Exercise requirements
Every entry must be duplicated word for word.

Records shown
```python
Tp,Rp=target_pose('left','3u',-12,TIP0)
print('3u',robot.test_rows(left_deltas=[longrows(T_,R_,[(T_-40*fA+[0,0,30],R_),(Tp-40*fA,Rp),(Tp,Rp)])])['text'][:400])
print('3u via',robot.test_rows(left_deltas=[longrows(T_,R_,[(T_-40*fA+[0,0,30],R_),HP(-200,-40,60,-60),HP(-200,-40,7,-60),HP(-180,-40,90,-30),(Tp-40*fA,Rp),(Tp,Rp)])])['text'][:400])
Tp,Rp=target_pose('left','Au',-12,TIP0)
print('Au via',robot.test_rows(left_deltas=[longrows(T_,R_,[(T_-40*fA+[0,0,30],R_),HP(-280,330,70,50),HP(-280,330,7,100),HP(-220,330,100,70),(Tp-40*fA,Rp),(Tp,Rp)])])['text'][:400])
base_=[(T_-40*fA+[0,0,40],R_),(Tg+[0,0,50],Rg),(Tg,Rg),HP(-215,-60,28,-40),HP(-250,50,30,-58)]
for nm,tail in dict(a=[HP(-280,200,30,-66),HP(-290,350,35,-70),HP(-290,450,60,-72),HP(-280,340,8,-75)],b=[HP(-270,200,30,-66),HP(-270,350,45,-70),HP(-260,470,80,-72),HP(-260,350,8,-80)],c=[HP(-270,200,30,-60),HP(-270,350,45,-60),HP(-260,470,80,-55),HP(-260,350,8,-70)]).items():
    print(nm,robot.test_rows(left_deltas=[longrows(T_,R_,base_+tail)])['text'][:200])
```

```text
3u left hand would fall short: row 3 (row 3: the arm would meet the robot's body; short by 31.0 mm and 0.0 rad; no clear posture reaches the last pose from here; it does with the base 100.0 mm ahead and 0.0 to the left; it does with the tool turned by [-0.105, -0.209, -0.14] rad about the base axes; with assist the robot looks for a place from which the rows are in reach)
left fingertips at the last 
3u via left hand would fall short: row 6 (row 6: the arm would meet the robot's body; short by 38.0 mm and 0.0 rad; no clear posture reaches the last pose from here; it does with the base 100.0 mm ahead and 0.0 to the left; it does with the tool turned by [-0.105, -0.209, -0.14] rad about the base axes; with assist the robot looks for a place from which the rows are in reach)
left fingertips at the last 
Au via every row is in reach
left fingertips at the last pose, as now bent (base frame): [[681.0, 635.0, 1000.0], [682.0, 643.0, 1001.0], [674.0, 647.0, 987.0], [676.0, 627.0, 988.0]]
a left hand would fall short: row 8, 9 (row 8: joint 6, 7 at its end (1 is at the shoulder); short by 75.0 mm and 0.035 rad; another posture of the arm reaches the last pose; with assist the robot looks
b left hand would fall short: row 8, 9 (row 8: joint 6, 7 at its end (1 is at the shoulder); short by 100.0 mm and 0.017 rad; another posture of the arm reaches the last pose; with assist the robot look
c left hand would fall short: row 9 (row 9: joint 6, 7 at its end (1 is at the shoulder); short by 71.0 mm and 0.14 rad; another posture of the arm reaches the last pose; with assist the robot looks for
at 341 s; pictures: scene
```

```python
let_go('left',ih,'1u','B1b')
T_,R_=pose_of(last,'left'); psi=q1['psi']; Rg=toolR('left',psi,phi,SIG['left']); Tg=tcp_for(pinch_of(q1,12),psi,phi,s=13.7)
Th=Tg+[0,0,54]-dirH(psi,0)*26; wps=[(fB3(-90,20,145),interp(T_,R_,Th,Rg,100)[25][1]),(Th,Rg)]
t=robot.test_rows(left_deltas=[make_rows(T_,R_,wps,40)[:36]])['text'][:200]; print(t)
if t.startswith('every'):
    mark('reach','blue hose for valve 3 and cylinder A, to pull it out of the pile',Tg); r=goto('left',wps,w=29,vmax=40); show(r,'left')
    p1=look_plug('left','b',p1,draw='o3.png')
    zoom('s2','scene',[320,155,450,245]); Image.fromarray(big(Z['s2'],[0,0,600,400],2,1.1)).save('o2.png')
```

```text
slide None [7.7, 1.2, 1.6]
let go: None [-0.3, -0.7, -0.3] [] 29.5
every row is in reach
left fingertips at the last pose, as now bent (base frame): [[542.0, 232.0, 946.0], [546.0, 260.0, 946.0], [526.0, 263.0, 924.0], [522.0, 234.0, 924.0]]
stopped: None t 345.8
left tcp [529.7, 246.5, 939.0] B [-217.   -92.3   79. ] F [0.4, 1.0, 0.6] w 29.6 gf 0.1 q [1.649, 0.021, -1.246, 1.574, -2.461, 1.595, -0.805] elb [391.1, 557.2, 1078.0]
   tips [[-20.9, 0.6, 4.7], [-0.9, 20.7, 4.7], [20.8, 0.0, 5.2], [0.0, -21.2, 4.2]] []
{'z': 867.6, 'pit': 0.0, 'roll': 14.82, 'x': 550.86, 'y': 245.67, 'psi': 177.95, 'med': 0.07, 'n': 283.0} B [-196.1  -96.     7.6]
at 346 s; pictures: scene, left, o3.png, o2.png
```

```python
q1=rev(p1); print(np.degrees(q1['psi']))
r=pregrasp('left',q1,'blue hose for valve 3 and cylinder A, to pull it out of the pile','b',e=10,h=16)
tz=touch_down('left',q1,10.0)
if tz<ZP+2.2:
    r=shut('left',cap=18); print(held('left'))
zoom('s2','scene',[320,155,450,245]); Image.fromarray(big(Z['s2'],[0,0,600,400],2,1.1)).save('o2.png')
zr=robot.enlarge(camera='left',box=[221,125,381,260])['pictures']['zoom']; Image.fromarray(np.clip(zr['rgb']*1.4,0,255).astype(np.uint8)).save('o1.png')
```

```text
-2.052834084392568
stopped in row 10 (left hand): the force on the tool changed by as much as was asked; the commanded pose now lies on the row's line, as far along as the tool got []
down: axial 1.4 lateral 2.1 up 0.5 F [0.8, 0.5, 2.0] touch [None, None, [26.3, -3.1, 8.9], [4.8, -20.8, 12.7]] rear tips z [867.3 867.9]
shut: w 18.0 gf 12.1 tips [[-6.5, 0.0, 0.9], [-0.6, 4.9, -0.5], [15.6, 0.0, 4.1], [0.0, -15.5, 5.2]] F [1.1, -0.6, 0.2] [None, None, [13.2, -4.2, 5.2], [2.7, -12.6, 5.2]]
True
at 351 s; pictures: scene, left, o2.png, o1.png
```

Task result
```python
Tp,Rp=target_pose('left','3u',-12,TIP0)
print('3u',robot.test_rows(left_deltas=[longrows(T_,R_,[(T_-40*fA+[0,0,30],R_),(Tp-40*fA,Rp),(Tp,Rp)])])['text'][:400])
print('3u via',robot.test_rows(left_deltas=[longrows(T_,R_,[(T_-40*fA+[0,0,30],R_),HP(-200,-40,60,-60),HP(-200,-40,7,-60),HP(-180,-40,90,-30),(Tp-40*fA,Rp),(Tp,Rp)])])['text'][:400])
Tp,Rp=target_pose('left','Au',-12,TIP0)
print('Au via',robot.test_rows(left_deltas=[longrows(T_,R_,[(T_-40*fA+[0,0,30],R_),HP(-280,330,70,50),HP(-280,330,7,100),HP(-220,330,100,70),(Tp-40*fA,Rp),(Tp,Rp)])])['text'][:400])
base_=[(T_-40*fA+[0,0,40],R_),(Tg+[0,0,50],Rg),(Tg,Rg),HP(-215,-60,28,-40),HP(-250,50,30,-58)]
for nm,tail in dict(a=[HP(-280,200,30,-66),HP(-290,350,35,-70),HP(-290,450,60,-72),HP(-280,340,8,-75)],b=[HP(-270,200,30,-66),HP(-270,350,45,-70),HP(-260,470,80,-72),HP(-260,350,8,-80)],c=[HP(-270,200,30,-60),HP(-270,350,45,-60),HP(-260,470,80,-55),HP(-260,350,8,-70)]).items():
    print(nm,robot.test_rows(left_deltas=[longrows(T_,R_,base_+tail)])['text'][:200])
```

```text
3u left hand would fall short: row 3 (row 3: the arm would meet the robot's body; short by 31.0 mm and 0.0 rad; no clear posture reaches the last pose from here; it does with the base 100.0 mm ahead and 0.0 to the left; it does with the tool turned by [-0.105, -0.209, -0.14] rad about the base axes; with assist the robot looks for a place from which the rows are in reach)
left fingertips at the last 
3u via left hand would fall short: row 6 (row 6: the arm would meet the robot's body; short by 38.0 mm and 0.0 rad; no clear posture reaches the last pose from here; it does with the base 100.0 mm ahead and 0.0 to the left; it does with the tool turned by [-0.105, -0.209, -0.14] rad about the base axes; with assist the robot looks for a place from which the rows are in reach)
left fingertips at the last 
Au via every row is in reach
left fingertips at the last pose, as now bent (base frame): [[681.0, 635.0, 1000.0], [682.0, 643.0, 1001.0], [674.0, 647.0, 987.0], [676.0, 627.0, 988.0]]
a left hand would fall short: row 8, 9 (row 8: joint 6, 7 at its end (1 is at the shoulder); short by 75.0 mm and 0.035 rad; another posture of the arm reaches the last pose; with assist the robot looks
b left hand would fall short: row 8, 9 (row 8: joint 6, 7 at its end (1 is at the shoulder); short by 100.0 mm and 0.017 rad; another posture of the arm reaches the last pose; with assist the robot look
c left hand would fall short: row 9 (row 9: joint 6, 7 at its end (1 is at the shoulder); short by 71.0 mm and 0.14 rad; another posture of the arm reaches the last pose; with assist the robot looks for
at 341 s; pictures: scene
```

```python
let_go('left',ih,'1u','B1b')
T_,R_=pose_of(last,'left'); psi=q1['psi']; Rg=toolR('left',psi,phi,SIG['left']); Tg=tcp_for(pinch_of(q1,12),psi,phi,s=13.7)
Th=Tg+[0,0,54]-dirH(psi,0)*26; wps=[(fB3(-90,20,145),interp(T_,R_,Th,Rg,100)[25][1]),(Th,Rg)]
t=robot.test_rows(left_deltas=[make_rows(T_,R_,wps,40)[:36]])['text'][:200]; print(t)
if t.startswith('every'):
    mark('reach','blue hose for valve 3 and cylinder A, to pull it out of the pile',Tg); r=goto('left',wps,w=29,vmax=40); show(r,'left')
    p1=look_plug('left','b',p1,draw='o3.png')
    zoom('s2','scene',[320,155,450,245]); Image.fromarray(big(Z['s2'],[0,0,600,400],2,1.1)).save('o2.png')
```

```text
slide None [7.7, 1.2, 1.6]
let go: None [-0.3, -0.7, -0.3] [] 29.5
every row is in reach
left fingertips at the last pose, as now bent (base frame): [[542.0, 232.0, 946.0], [546.0, 260.0, 946.0], [526.0, 263.0, 924.0], [522.0, 234.0, 924.0]]
stopped: None t 345.8
left tcp [529.7, 246.5, 939.0] B [-217.   -92.3   79. ] F [0.4, 1.0, 0.6] w 29.6 gf 0.1 q [1.649, 0.021, -1.246, 1.574, -2.461, 1.595, -0.805] elb [391.1, 557.2, 1078.0]
   tips [[-20.9, 0.6, 4.7], [-0.9, 20.7, 4.7], [20.8, 0.0, 5.2], [0.0, -21.2, 4.2]] []
{'z': 867.6, 'pit': 0.0, 'roll': 14.82, 'x': 550.86, 'y': 245.67, 'psi': 177.95, 'med': 0.07, 'n': 283.0} B [-196.1  -96.     7.6]
at 346 s; pictures: scene, left, o3.png, o2.png
```

```python
q1=rev(p1); print(np.degrees(q1['psi']))
r=pregrasp('left',q1,'blue hose for valve 3 and cylinder A, to pull it out of the pile','b',e=10,h=16)
tz=touch_down('left',q1,10.0)
if tz<ZP+2.2:
    r=shut('left',cap=18); print(held('left'))
zoom('s2','scene',[320,155,450,245]); Image.fromarray(big(Z['s2'],[0,0,600,400],2,1.1)).save('o2.png')
zr=robot.enlarge(camera='left',box=[221,125,381,260])['pictures']['zoom']; Image.fromarray(np.clip(zr['rgb']*1.4,0,255).astype(np.uint8)).save('o1.png')
```

```text
-2.052834084392568
stopped in row 10 (left hand): the force on the tool changed by as much as was asked; the commanded pose now lies on the row's line, as far along as the tool got []
down: axial 1.4 lateral 2.1 up 0.5 F [0.8, 0.5, 2.0] touch [None, None, [26.3, -3.1, 8.9], [4.8, -20.8, 12.7]] rear tips z [867.3 867.9]
shut: w 18.0 gf 12.1 tips [[-6.5, 0.0, 0.9], [-0.6, 4.9, -0.5], [15.6, 0.0, 4.1], [0.0, -15.5, 5.2]] F [1.1, -0.6, 0.2] [None, None, [13.2, -4.2, 5.2], [2.7, -12.6, 5.2]]
True
at 351 s; pictures: scene, left, o2.png, o1.png
```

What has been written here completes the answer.